Through this approach, you have shown resilience, and you have defused a potential time bomb, that is, as long as you continue your calm demeanor and listening skills a few minutes later in your office.
Resilience and the Future
A self-aware, confident leader with a strong support network, good communication skills and a short reign on his or her emotions will also tend to not shrink from calculated risks and change. People with these resilient traits can make great things happen in an organization. This might be considered “resilience in reverse,” but it is still resilience.
Great people are marked by their ability to take a deep breath and realize that some things must be risked for a better future. This trait gives them the opportunity to “think bigger,” having the conviction that it is more important to try and fail at something monumental, than to never try it. As Robert F. Kennedy once said, “Only those who dare to fail greatly can ever achieve greatly.”
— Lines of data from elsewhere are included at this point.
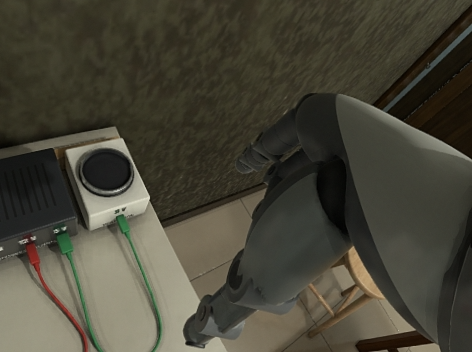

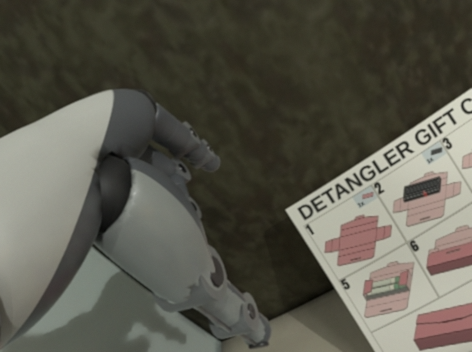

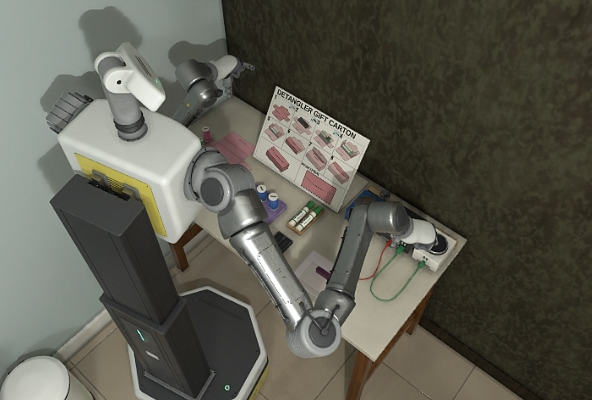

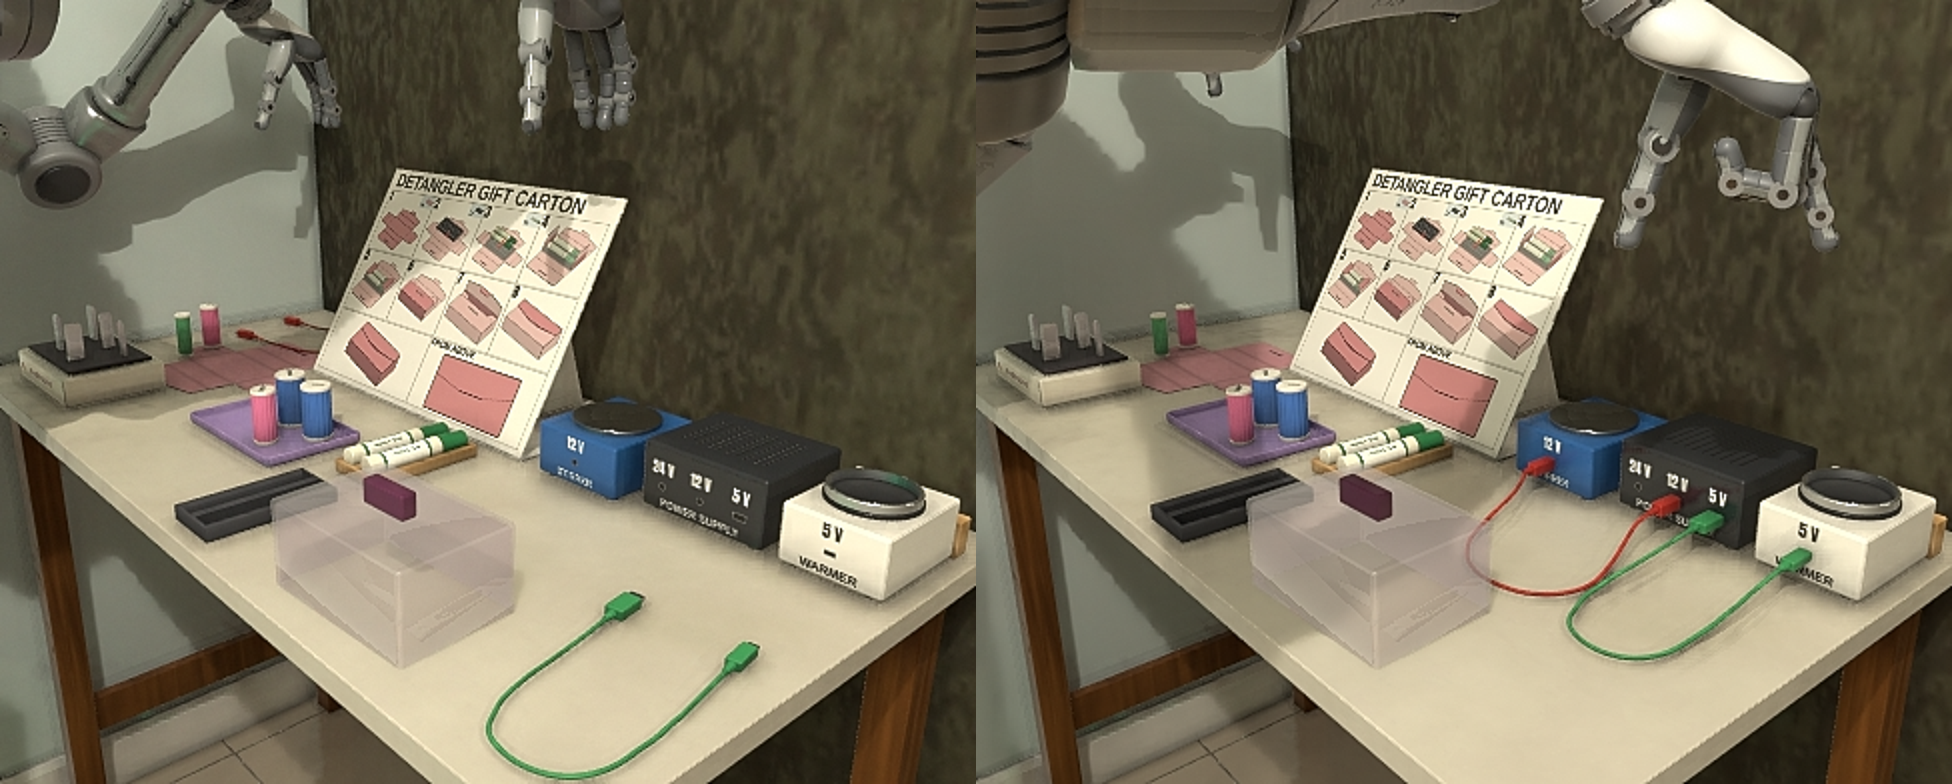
This is where the ability to make plans and carry them out comes in. Leaders think about their intentions and the impact they are going to have as they plan, and they exhibit some of the courage their resilience gives them. This is one of the traits that creates avid followers.
Five years ago, the CEO and top management of Spectrum Health in Grand Rapids, Mich., took on this mission: “To be the nation’s highest quality and most successful healthcare enterprise by 2010.” Will they make it? Only time will tell. I will tell you this: when Spectrum Health leaders decide, for example, to improve core clinical measures in surgical infection prevention or women’s health or whatever else they choose to tackle, their goal is not to be better than the health system across town. Instead, they look at the numbers for the Mayo Clinic, Cleveland Clinic and Brigham and Women’s Hospital, and then they strive to be better than these national benchmarks.
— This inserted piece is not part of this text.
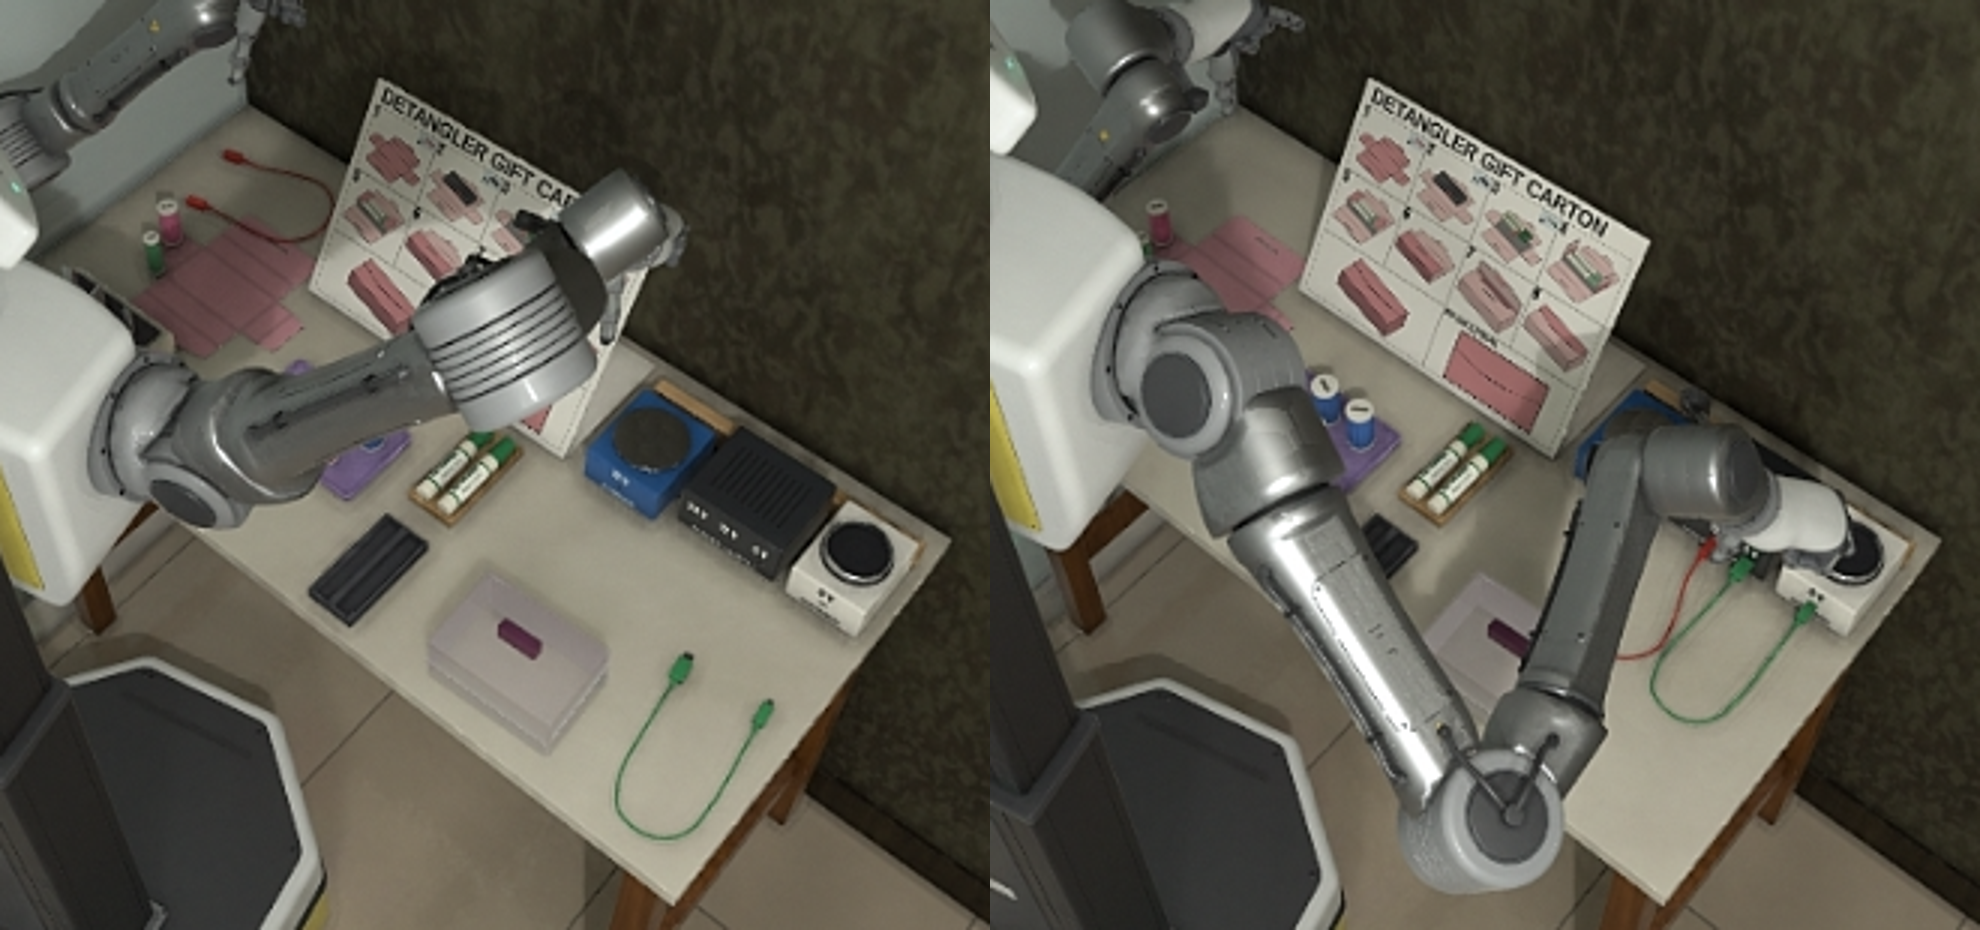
That’s because their goal is to be the highest quality and most successful healthcare enterprise in the nation—even at the possible cost of failure. So far, they are doing a very good job in achieving these goals in many clinical and administrative areas, while maintaining a healthy bottom line.
Improving clinical quality takes tough choices and requires change. All of these things take people out of their comfort zones, and some of the less resilient who work for you may not last through the changes. But quality must improve. In this business, you as a leader can’t call a monthly meeting and just say, for example, “Oh well, we had 30 readmissions last month due to what seem to be avoidable medical errors, but it’s OK—next month we’re all going to pull together and bring that number down.” It’s not OK at all, especially when a few of those readmissions might not have left the hospital alive. You as a leader may not be able to bounce back from a failure like this. You must have a plan.
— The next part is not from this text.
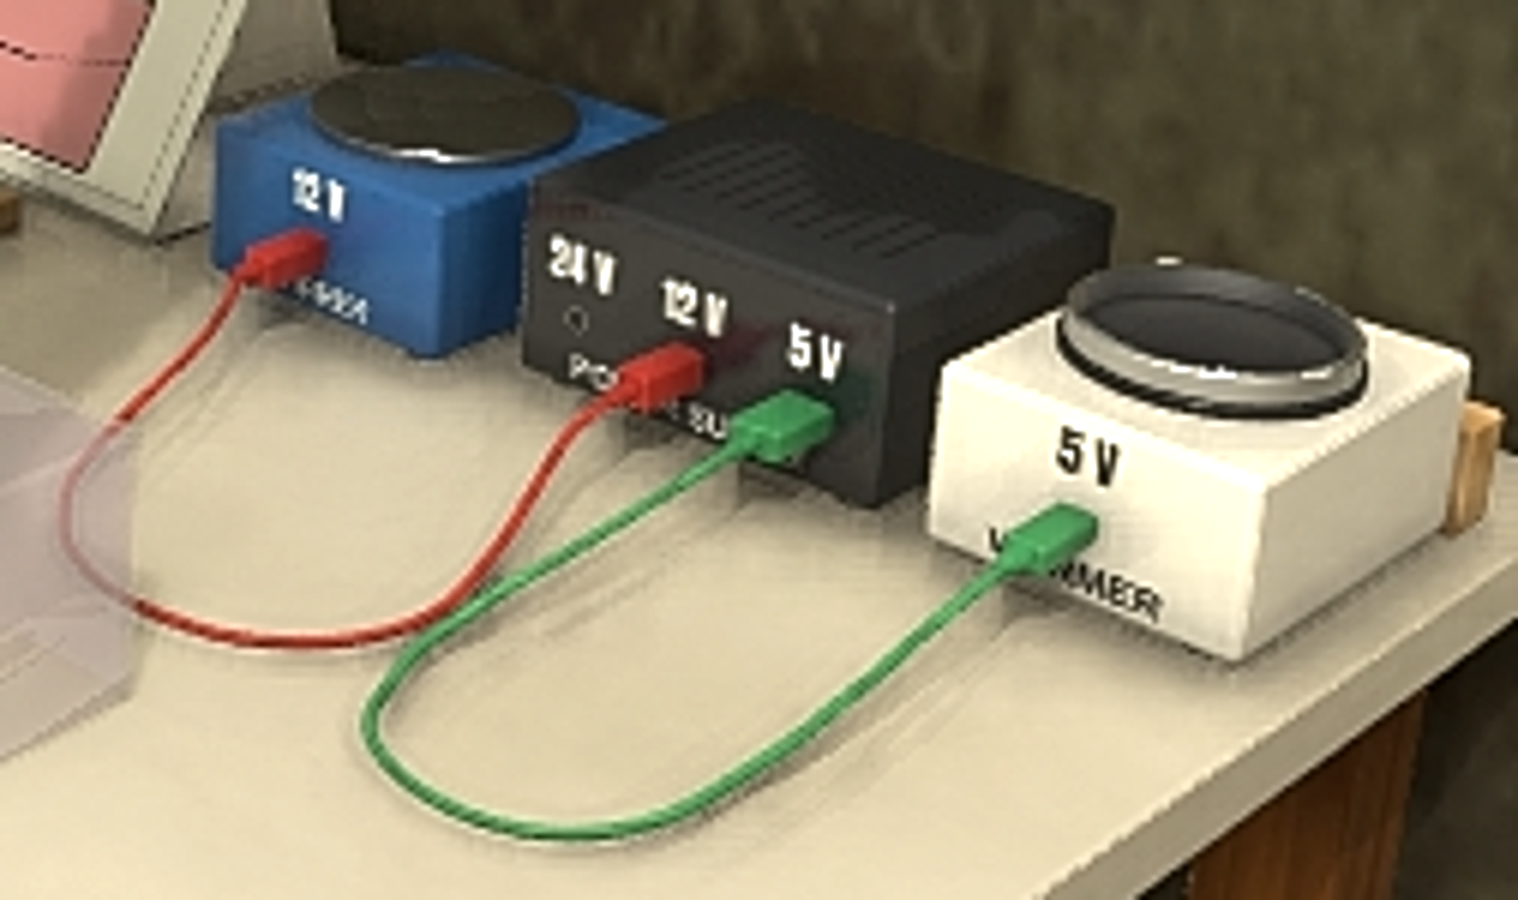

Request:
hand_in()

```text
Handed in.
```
That’s why you have to look at the risk and be resilient in order to plan for the future. There will be conflict, and there will be failures, and some of them may be perceived as your failures, but they must be risked, and your people will look to you to be resilient.
Remember, you will fail sometimes despite all your best laid plans. Your success will be measured by how well you plan for failure big and small, and how well you bounce back and move forward when it happens.
I’d like to end with this quote from American writer and poet James Russell Lowell:
“Mishaps are like knives that either serve us or cut us, as we grasp them by the blade or the handle.”